Design, build, and deploy intelligent agent-based systems using modern AI frameworks and cloud platforms to create scalable, adaptive, and collaborative AI solutions.
Requirements
- Hands-on experience with agent frameworks (e.g., Azure OpenAI, LangChain, Semantic Kernel).
- Experience with cloud platforms (Azure, AWS, Oracle Cloud) and containerization tools (Docker, Kubernetes).
- Strong understanding of AI concepts such as goal-directed behavior, planning, and reinforcement learning.
- Proficiency in Python; experience with JavaScript, Java, or C++ is a plus.
- Experience deploying multi-agent systems in production environments.
- Familiarity with agent communication protocols (e.g., FIPA ACL), semantic reasoning, and knowledge graphs.
- Exposure to LLM-based agent orchestration and prompt engineering.
Responsibilities
- Design and implement intelligent agents using frameworks such as Azure OpenAI, AWS Bedrock, Oracle AI, and open-source alternatives like LangChain or Semantic Kernel.
- Architect multi-agent systems capable of collaboration, negotiation, and autonomous task execution.
- Integrate agents with enterprise systems, APIs, and cloud services to enable real-world applications.

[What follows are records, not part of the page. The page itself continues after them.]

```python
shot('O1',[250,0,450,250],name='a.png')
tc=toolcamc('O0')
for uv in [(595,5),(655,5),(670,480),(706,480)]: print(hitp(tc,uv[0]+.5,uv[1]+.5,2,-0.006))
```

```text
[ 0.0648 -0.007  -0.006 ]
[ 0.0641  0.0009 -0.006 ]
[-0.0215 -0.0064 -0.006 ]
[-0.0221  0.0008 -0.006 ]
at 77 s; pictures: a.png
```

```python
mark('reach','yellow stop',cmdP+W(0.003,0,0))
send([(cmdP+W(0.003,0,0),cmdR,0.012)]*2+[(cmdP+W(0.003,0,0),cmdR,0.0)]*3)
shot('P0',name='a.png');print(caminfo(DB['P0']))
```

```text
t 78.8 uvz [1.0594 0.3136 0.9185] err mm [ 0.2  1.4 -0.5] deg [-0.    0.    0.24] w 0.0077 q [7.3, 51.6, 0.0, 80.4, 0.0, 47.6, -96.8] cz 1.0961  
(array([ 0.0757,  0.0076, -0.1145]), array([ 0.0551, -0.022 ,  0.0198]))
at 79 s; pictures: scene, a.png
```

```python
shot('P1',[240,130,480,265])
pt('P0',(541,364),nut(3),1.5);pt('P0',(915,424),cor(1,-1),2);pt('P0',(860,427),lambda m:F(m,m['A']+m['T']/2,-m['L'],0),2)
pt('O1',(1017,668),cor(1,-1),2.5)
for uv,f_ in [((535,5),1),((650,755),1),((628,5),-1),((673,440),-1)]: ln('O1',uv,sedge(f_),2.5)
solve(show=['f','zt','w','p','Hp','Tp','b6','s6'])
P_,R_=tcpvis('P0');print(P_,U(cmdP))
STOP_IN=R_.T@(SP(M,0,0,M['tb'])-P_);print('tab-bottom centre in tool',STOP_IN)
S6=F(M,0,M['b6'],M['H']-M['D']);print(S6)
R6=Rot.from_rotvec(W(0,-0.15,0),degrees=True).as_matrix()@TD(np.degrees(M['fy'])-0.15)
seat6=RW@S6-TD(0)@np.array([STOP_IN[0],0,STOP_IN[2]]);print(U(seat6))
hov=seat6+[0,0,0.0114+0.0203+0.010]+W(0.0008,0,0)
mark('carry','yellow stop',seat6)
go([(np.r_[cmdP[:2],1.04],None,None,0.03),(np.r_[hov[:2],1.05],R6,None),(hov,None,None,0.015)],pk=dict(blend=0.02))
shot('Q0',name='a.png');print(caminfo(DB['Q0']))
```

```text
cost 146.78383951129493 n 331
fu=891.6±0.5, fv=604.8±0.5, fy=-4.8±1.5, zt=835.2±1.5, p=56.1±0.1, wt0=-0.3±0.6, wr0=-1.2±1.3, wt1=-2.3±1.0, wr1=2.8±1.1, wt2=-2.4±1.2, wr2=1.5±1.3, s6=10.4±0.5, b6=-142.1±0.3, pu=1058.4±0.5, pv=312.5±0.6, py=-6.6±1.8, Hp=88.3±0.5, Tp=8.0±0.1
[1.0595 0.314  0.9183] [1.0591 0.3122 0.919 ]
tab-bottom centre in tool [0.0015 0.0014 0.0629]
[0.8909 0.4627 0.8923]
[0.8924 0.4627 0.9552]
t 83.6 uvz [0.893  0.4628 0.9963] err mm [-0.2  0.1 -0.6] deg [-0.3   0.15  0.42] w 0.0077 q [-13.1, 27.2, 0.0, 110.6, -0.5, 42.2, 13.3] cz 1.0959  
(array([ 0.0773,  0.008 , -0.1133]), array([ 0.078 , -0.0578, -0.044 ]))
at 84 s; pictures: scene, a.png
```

- Collaborate with AI researchers, software engineers, and product managers to define agent goals, behaviors, and interaction protocols.
- Optimize agent performance for scalability, responsiveness, and resource efficiency.
- Develop monitoring, logging, and debugging tools for agent-based systems.
- Stay current with advancements in agent-based modeling, reinforcement learning, and distributed AI systems.
Other
- Bachelor’s or Master’s degree in Computer Science, Artificial Intelligence, or a related field.
- 3+ years of experience in AI development, including at least 1 year focused on agent-based systems.
- Understanding of security, compliance, and ethical considerations in autonomous systems.